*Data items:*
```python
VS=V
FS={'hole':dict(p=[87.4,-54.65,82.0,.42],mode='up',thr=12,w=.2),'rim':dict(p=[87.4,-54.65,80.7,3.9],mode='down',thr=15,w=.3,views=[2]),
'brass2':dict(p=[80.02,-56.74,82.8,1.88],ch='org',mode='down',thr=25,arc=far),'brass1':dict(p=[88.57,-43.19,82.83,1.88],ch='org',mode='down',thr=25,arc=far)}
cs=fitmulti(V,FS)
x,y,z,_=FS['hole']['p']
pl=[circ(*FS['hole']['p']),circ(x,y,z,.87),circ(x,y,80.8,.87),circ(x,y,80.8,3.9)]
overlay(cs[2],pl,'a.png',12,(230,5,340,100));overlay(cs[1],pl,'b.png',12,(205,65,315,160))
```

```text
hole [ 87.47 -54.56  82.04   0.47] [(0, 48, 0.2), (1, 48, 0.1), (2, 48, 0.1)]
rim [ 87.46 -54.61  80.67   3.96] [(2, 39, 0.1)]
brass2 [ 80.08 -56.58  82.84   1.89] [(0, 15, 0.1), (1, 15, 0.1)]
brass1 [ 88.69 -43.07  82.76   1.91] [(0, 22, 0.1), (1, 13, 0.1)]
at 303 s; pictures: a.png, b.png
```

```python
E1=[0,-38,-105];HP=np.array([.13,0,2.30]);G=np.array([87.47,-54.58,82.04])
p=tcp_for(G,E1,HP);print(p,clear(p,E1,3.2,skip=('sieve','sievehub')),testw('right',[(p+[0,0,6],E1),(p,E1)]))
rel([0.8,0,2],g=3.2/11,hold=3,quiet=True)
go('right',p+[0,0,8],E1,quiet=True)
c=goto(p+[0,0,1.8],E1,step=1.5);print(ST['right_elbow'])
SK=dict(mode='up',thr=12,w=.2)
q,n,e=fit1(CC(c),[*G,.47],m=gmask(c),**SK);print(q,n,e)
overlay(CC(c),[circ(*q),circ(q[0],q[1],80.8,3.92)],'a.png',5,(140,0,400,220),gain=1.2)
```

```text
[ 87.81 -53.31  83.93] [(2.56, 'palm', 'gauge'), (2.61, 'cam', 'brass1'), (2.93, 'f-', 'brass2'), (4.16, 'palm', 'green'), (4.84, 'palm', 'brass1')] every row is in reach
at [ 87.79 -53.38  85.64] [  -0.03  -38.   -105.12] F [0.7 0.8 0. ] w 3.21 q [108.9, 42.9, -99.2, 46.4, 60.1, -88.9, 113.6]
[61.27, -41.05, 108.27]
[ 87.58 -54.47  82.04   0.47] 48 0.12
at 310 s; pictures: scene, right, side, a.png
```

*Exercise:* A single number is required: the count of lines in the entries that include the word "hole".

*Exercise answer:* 4